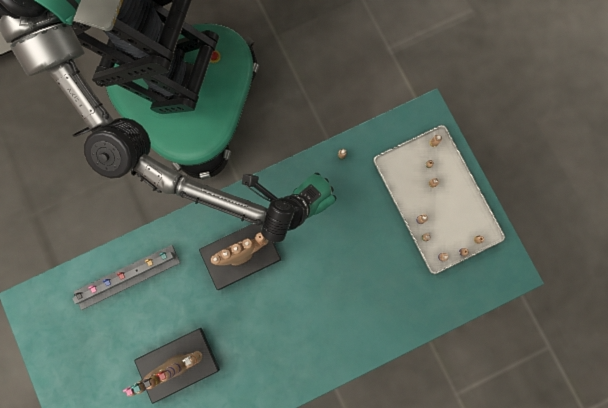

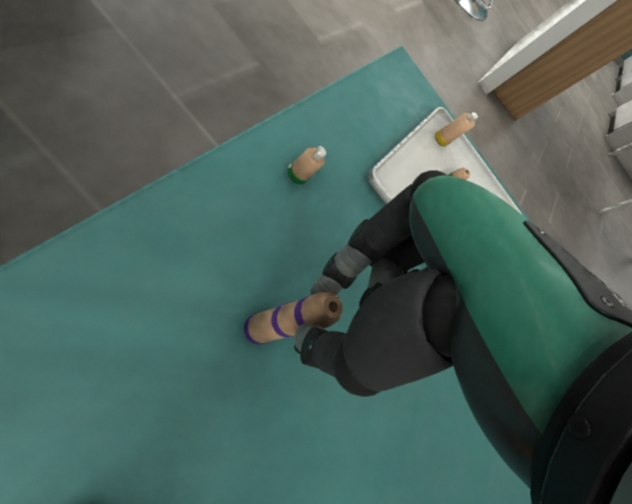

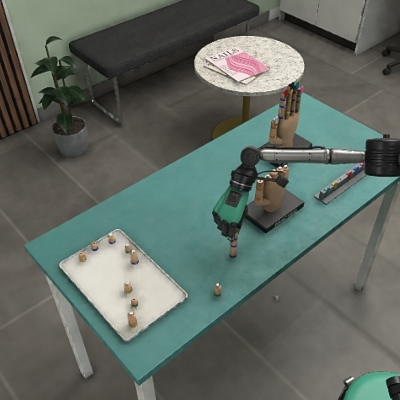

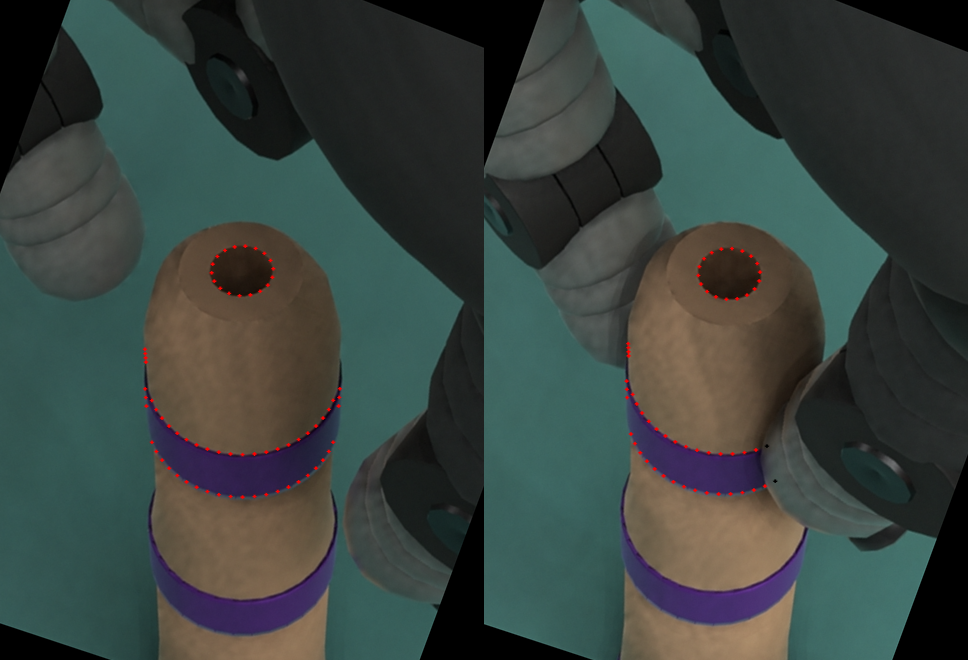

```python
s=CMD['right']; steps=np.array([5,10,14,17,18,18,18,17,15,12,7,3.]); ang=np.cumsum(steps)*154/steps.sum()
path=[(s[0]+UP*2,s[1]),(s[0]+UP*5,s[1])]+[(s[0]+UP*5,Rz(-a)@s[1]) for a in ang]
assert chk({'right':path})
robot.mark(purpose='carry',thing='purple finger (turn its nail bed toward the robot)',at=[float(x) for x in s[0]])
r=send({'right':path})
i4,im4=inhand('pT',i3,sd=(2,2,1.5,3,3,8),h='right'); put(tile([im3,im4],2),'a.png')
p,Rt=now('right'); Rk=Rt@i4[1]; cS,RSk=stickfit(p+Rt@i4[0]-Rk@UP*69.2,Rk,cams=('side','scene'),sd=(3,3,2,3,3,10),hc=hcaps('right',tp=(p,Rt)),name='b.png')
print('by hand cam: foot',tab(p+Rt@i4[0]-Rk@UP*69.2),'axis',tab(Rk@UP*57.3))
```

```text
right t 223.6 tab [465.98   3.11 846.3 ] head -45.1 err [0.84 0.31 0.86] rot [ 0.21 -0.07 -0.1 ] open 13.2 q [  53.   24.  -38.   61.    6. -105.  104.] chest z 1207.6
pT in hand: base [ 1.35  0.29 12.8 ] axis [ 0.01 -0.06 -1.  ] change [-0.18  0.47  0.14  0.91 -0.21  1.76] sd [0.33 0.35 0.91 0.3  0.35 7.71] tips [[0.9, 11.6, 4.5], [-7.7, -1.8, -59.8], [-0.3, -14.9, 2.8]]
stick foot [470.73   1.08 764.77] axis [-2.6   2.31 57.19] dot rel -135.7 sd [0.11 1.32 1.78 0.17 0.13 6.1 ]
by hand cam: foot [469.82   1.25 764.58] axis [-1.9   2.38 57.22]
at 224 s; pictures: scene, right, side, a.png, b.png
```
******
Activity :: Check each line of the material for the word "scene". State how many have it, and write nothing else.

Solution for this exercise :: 2